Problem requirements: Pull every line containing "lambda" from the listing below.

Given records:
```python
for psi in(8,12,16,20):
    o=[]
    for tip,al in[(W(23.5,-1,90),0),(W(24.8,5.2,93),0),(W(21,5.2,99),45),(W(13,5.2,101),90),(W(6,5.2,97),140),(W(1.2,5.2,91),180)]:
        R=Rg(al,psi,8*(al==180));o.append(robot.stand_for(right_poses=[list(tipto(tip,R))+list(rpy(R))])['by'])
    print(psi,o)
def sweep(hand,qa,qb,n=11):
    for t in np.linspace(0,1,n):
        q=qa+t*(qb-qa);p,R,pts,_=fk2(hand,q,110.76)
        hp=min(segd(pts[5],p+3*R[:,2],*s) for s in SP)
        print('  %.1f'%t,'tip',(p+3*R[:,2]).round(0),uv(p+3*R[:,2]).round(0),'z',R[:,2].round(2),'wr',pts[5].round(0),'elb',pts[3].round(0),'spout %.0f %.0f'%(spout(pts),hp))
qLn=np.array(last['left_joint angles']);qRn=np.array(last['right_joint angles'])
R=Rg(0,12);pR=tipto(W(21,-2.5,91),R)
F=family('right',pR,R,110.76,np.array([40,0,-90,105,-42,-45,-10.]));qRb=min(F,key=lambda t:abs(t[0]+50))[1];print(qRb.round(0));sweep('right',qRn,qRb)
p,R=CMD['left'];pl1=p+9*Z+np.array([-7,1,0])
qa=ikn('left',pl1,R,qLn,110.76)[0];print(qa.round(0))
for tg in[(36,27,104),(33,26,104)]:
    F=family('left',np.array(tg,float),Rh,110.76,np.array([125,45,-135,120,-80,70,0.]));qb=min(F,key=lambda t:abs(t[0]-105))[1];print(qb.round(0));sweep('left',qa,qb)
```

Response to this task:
F=family('right',pR,R,110.76,np.array([40,0,-90,105,-42,-45,-10.]));qRb=min(F,key=lambda t:abs(t[0]+50))[1];print(qRb.round(0));sweep('right',qRn,qRb)
    F=family('left',np.array(tg,float),Rh,110.76,np.array([125,45,-135,120,-80,70,0.]));qb=min(F,key=lambda t:abs(t[0]-105))[1];print(qb.round(0));sweep('left',qa,qb)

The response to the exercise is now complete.